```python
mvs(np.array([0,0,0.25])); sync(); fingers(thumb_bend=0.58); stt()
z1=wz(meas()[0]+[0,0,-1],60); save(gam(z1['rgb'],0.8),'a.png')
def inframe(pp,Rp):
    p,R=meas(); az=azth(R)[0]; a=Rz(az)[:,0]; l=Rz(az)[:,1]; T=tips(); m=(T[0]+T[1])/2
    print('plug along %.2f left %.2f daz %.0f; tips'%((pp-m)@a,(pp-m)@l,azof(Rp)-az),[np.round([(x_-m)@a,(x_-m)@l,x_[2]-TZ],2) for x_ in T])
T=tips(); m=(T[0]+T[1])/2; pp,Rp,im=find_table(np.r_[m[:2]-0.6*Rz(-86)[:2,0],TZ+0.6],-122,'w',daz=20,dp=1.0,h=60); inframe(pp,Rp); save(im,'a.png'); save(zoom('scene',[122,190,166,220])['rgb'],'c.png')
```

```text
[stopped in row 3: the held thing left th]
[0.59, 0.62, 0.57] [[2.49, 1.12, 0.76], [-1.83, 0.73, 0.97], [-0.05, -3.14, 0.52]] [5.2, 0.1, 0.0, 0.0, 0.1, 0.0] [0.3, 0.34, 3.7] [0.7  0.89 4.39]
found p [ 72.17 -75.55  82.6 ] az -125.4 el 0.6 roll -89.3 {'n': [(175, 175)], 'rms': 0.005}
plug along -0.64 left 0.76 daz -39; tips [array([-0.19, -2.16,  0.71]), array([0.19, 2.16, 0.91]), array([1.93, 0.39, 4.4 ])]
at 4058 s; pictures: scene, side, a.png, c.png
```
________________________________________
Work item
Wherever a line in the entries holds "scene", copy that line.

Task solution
T=tips(); m=(T[0]+T[1])/2; pp,Rp,im=find_table(np.r_[m[:2]-0.6*Rz(-86)[:2,0],TZ+0.6],-122,'w',daz=20,dp=1.0,h=60); inframe(pp,Rp); save(im,'a.png'); save(zoom('scene',[122,190,166,220])['rgb'],'c.png')
at 4058 s; pictures: scene, side, a.png, c.png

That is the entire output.